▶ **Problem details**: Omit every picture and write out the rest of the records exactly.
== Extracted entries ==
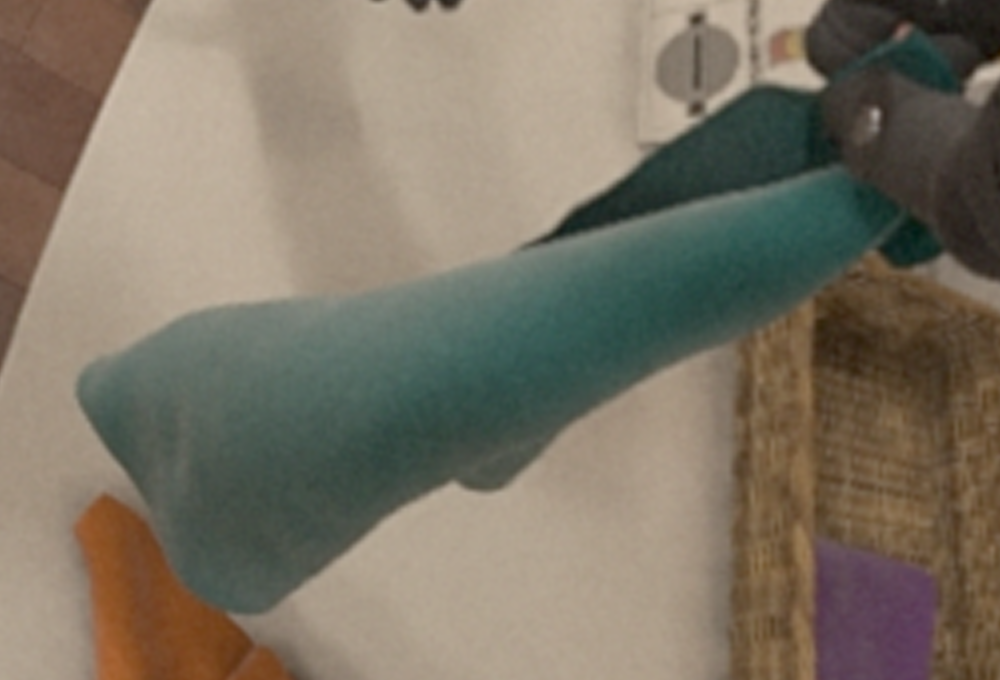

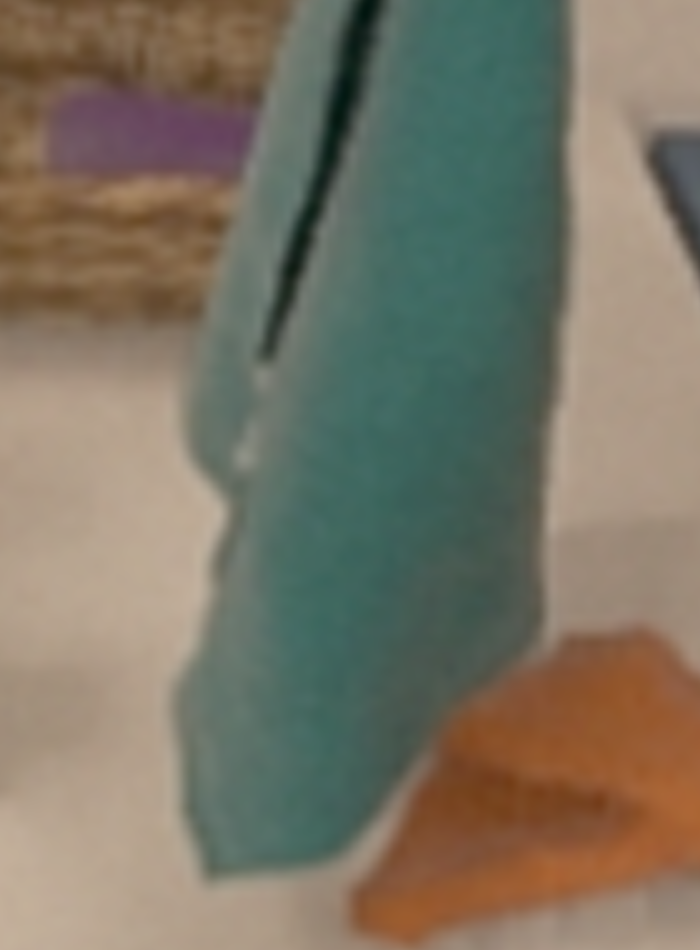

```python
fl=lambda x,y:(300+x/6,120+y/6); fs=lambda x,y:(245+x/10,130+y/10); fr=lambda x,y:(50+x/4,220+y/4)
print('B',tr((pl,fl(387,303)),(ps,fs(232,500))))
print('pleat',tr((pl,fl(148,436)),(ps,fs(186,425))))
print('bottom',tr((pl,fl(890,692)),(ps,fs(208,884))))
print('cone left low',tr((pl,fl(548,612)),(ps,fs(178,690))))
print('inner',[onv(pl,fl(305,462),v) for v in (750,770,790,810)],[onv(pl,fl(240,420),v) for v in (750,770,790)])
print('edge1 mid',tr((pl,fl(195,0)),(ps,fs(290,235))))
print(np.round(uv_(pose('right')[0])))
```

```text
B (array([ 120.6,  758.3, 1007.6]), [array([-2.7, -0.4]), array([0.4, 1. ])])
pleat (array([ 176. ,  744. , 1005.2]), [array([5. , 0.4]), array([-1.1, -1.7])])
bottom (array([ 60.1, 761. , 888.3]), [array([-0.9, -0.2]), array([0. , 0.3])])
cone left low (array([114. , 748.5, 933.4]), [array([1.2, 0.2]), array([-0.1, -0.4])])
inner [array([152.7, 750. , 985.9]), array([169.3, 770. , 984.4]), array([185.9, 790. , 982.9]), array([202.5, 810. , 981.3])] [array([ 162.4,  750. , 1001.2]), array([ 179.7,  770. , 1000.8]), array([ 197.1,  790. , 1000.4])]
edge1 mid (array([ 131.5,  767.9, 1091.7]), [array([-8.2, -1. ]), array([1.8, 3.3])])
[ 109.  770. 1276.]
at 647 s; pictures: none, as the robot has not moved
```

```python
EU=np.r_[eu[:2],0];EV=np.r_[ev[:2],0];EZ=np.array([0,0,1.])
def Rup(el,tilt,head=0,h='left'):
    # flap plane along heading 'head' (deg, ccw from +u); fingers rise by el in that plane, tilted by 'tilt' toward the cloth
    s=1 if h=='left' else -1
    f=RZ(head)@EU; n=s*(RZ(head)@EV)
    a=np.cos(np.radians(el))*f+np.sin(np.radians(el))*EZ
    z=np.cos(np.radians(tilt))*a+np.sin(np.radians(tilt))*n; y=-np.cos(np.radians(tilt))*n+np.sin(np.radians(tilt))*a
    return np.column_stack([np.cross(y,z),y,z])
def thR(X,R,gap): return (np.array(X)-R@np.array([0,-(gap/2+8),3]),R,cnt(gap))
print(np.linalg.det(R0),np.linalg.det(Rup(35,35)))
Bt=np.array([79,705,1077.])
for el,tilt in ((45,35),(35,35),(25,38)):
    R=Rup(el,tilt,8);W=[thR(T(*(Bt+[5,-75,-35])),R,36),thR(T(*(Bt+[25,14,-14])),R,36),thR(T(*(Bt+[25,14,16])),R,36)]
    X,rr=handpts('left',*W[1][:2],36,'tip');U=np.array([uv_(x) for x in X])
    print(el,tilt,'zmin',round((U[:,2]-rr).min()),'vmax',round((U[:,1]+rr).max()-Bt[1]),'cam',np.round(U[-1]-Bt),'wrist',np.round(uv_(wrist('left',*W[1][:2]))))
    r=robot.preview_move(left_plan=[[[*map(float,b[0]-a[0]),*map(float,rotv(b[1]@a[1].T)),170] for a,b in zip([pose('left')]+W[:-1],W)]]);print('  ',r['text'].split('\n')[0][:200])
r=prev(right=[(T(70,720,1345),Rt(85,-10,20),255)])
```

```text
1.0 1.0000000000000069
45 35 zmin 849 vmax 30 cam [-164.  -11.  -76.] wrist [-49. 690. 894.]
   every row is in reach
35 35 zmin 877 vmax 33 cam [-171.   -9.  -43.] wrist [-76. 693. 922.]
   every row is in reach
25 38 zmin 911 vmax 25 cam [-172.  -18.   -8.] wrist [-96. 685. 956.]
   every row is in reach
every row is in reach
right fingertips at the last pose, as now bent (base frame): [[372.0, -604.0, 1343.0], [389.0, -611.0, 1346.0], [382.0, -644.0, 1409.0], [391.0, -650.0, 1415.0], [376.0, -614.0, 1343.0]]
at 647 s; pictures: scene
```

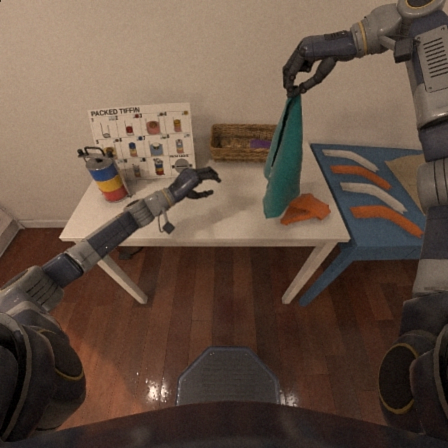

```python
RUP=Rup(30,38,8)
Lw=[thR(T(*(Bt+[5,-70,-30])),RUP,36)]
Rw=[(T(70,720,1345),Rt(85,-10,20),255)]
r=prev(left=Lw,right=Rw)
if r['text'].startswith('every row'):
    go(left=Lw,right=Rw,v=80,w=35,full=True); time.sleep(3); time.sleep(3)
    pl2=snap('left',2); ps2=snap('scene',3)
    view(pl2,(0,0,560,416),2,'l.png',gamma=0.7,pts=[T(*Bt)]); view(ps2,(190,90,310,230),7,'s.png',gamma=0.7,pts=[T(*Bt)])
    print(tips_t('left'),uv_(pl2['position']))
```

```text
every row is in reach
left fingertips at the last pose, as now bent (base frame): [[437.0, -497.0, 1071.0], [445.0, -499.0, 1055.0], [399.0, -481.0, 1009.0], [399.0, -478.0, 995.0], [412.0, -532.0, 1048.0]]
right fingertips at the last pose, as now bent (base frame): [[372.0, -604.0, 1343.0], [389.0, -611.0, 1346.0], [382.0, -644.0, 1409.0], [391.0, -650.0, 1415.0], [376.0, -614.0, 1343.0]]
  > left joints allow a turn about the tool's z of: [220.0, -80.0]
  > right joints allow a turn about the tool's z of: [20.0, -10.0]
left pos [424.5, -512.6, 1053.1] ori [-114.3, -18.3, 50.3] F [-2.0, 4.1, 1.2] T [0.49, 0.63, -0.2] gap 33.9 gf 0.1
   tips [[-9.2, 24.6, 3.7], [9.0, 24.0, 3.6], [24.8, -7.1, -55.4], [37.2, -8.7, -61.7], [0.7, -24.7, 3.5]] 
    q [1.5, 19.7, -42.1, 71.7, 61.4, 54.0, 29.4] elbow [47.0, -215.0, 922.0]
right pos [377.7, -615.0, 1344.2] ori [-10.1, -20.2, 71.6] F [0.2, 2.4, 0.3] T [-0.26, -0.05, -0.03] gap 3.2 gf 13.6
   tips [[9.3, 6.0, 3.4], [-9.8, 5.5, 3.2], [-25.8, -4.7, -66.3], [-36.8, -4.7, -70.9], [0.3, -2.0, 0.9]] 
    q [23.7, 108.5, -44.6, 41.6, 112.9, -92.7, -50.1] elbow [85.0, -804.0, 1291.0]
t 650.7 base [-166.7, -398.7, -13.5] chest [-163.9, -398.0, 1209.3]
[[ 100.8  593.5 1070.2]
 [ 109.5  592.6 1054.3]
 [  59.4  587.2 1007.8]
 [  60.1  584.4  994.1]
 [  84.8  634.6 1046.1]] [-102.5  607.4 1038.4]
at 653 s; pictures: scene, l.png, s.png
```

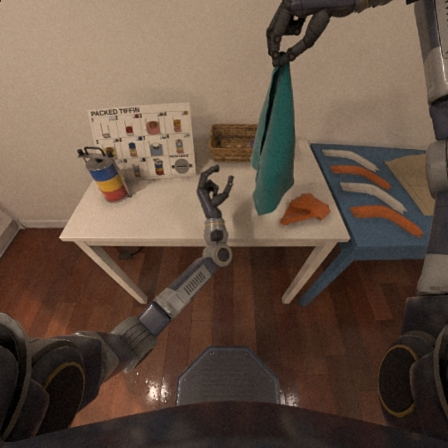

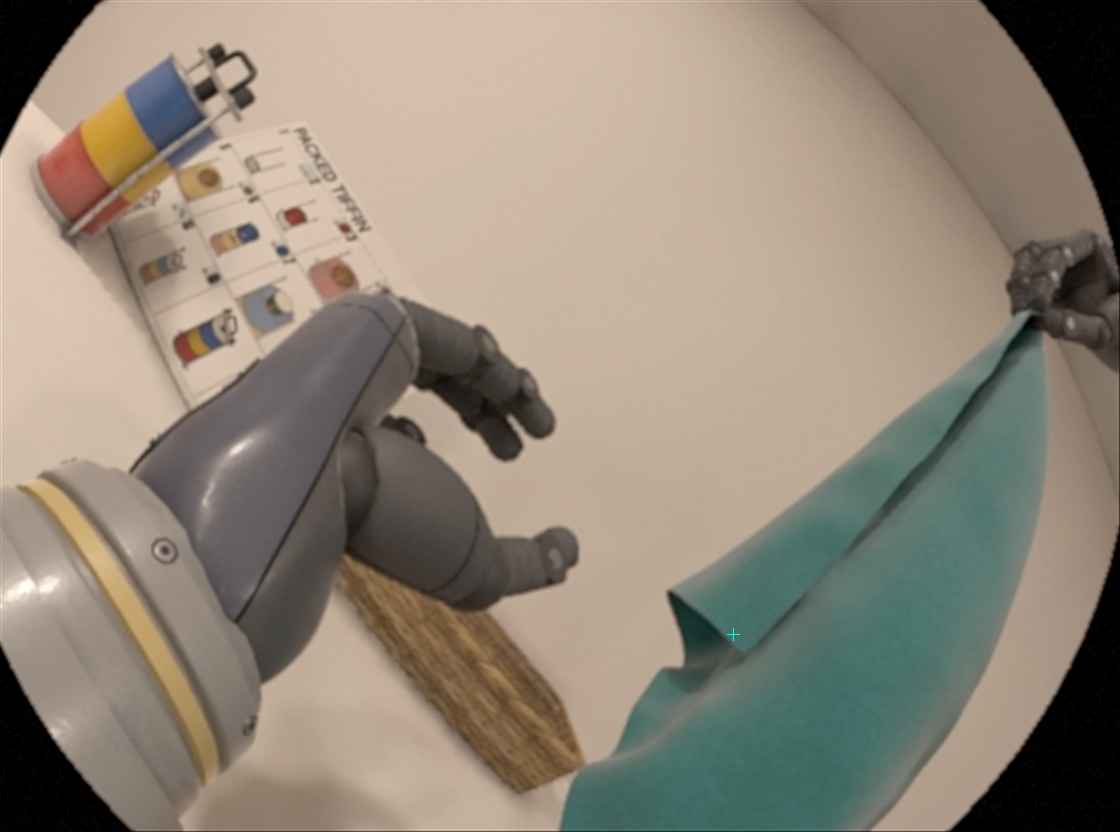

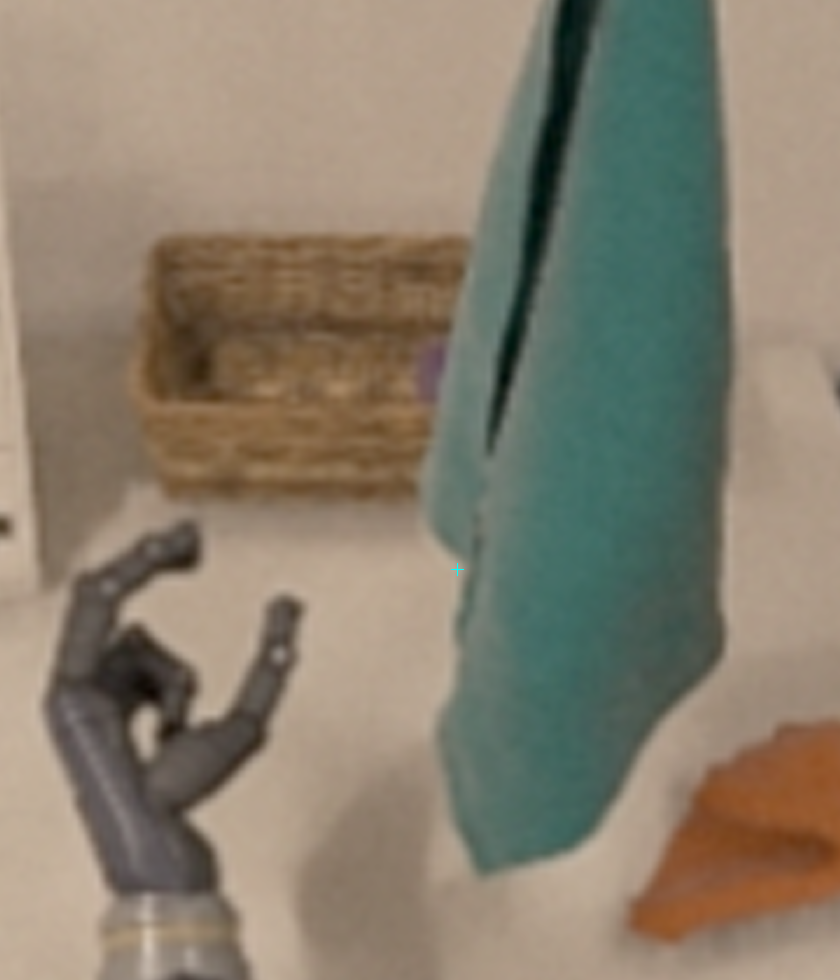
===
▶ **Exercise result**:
```python
fl=lambda x,y:(300+x/6,120+y/6); fs=lambda x,y:(245+x/10,130+y/10); fr=lambda x,y:(50+x/4,220+y/4)
print('B',tr((pl,fl(387,303)),(ps,fs(232,500))))
print('pleat',tr((pl,fl(148,436)),(ps,fs(186,425))))
print('bottom',tr((pl,fl(890,692)),(ps,fs(208,884))))
print('cone left low',tr((pl,fl(548,612)),(ps,fs(178,690))))
print('inner',[onv(pl,fl(305,462),v) for v in (750,770,790,810)],[onv(pl,fl(240,420),v) for v in (750,770,790)])
print('edge1 mid',tr((pl,fl(195,0)),(ps,fs(290,235))))
print(np.round(uv_(pose('right')[0])))
```

```text
B (array([ 120.6,  758.3, 1007.6]), [array([-2.7, -0.4]), array([0.4, 1. ])])
pleat (array([ 176. ,  744. , 1005.2]), [array([5. , 0.4]), array([-1.1, -1.7])])
bottom (array([ 60.1, 761. , 888.3]), [array([-0.9, -0.2]), array([0. , 0.3])])
cone left low (array([114. , 748.5, 933.4]), [array([1.2, 0.2]), array([-0.1, -0.4])])
inner [array([152.7, 750. , 985.9]), array([169.3, 770. , 984.4]), array([185.9, 790. , 982.9]), array([202.5, 810. , 981.3])] [array([ 162.4,  750. , 1001.2]), array([ 179.7,  770. , 1000.8]), array([ 197.1,  790. , 1000.4])]
edge1 mid (array([ 131.5,  767.9, 1091.7]), [array([-8.2, -1. ]), array([1.8, 3.3])])
[ 109.  770. 1276.]
at 647 s; pictures: none, as the robot has not moved
```

```python
EU=np.r_[eu[:2],0];EV=np.r_[ev[:2],0];EZ=np.array([0,0,1.])
def Rup(el,tilt,head=0,h='left'):
    # flap plane along heading 'head' (deg, ccw from +u); fingers rise by el in that plane, tilted by 'tilt' toward the cloth
    s=1 if h=='left' else -1
    f=RZ(head)@EU; n=s*(RZ(head)@EV)
    a=np.cos(np.radians(el))*f+np.sin(np.radians(el))*EZ
    z=np.cos(np.radians(tilt))*a+np.sin(np.radians(tilt))*n; y=-np.cos(np.radians(tilt))*n+np.sin(np.radians(tilt))*a
    return np.column_stack([np.cross(y,z),y,z])
def thR(X,R,gap): return (np.array(X)-R@np.array([0,-(gap/2+8),3]),R,cnt(gap))
print(np.linalg.det(R0),np.linalg.det(Rup(35,35)))
Bt=np.array([79,705,1077.])
for el,tilt in ((45,35),(35,35),(25,38)):
    R=Rup(el,tilt,8);W=[thR(T(*(Bt+[5,-75,-35])),R,36),thR(T(*(Bt+[25,14,-14])),R,36),thR(T(*(Bt+[25,14,16])),R,36)]
    X,rr=handpts('left',*W[1][:2],36,'tip');U=np.array([uv_(x) for x in X])
    print(el,tilt,'zmin',round((U[:,2]-rr).min()),'vmax',round((U[:,1]+rr).max()-Bt[1]),'cam',np.round(U[-1]-Bt),'wrist',np.round(uv_(wrist('left',*W[1][:2]))))
    r=robot.preview_move(left_plan=[[[*map(float,b[0]-a[0]),*map(float,rotv(b[1]@a[1].T)),170] for a,b in zip([pose('left')]+W[:-1],W)]]);print('  ',r['text'].split('\n')[0][:200])
r=prev(right=[(T(70,720,1345),Rt(85,-10,20),255)])
```

```text
1.0 1.0000000000000069
45 35 zmin 849 vmax 30 cam [-164.  -11.  -76.] wrist [-49. 690. 894.]
   every row is in reach
35 35 zmin 877 vmax 33 cam [-171.   -9.  -43.] wrist [-76. 693. 922.]
   every row is in reach
25 38 zmin 911 vmax 25 cam [-172.  -18.   -8.] wrist [-96. 685. 956.]
   every row is in reach
every row is in reach
right fingertips at the last pose, as now bent (base frame): [[372.0, -604.0, 1343.0], [389.0, -611.0, 1346.0], [382.0, -644.0, 1409.0], [391.0, -650.0, 1415.0], [376.0, -614.0, 1343.0]]
at 647 s; pictures: scene
```


```python
RUP=Rup(30,38,8)
Lw=[thR(T(*(Bt+[5,-70,-30])),RUP,36)]
Rw=[(T(70,720,1345),Rt(85,-10,20),255)]
r=prev(left=Lw,right=Rw)
if r['text'].startswith('every row'):
    go(left=Lw,right=Rw,v=80,w=35,full=True); time.sleep(3); time.sleep(3)
    pl2=snap('left',2); ps2=snap('scene',3)
    view(pl2,(0,0,560,416),2,'l.png',gamma=0.7,pts=[T(*Bt)]); view(ps2,(190,90,310,230),7,'s.png',gamma=0.7,pts=[T(*Bt)])
    print(tips_t('left'),uv_(pl2['position']))
```

```text
every row is in reach
left fingertips at the last pose, as now bent (base frame): [[437.0, -497.0, 1071.0], [445.0, -499.0, 1055.0], [399.0, -481.0, 1009.0], [399.0, -478.0, 995.0], [412.0, -532.0, 1048.0]]
right fingertips at the last pose, as now bent (base frame): [[372.0, -604.0, 1343.0], [389.0, -611.0, 1346.0], [382.0, -644.0, 1409.0], [391.0, -650.0, 1415.0], [376.0, -614.0, 1343.0]]
  > left joints allow a turn about the tool's z of: [220.0, -80.0]
  > right joints allow a turn about the tool's z of: [20.0, -10.0]
left pos [424.5, -512.6, 1053.1] ori [-114.3, -18.3, 50.3] F [-2.0, 4.1, 1.2] T [0.49, 0.63, -0.2] gap 33.9 gf 0.1
   tips [[-9.2, 24.6, 3.7], [9.0, 24.0, 3.6], [24.8, -7.1, -55.4], [37.2, -8.7, -61.7], [0.7, -24.7, 3.5]] 
    q [1.5, 19.7, -42.1, 71.7, 61.4, 54.0, 29.4] elbow [47.0, -215.0, 922.0]
right pos [377.7, -615.0, 1344.2] ori [-10.1, -20.2, 71.6] F [0.2, 2.4, 0.3] T [-0.26, -0.05, -0.03] gap 3.2 gf 13.6
   tips [[9.3, 6.0, 3.4], [-9.8, 5.5, 3.2], [-25.8, -4.7, -66.3], [-36.8, -4.7, -70.9], [0.3, -2.0, 0.9]] 
    q [23.7, 108.5, -44.6, 41.6, 112.9, -92.7, -50.1] elbow [85.0, -804.0, 1291.0]
t 650.7 base [-166.7, -398.7, -13.5] chest [-163.9, -398.0, 1209.3]
[[ 100.8  593.5 1070.2]
 [ 109.5  592.6 1054.3]
 [  59.4  587.2 1007.8]
 [  60.1  584.4  994.1]
 [  84.8  634.6 1046.1]] [-102.5  607.4 1038.4]
at 653 s; pictures: scene, l.png, s.png
```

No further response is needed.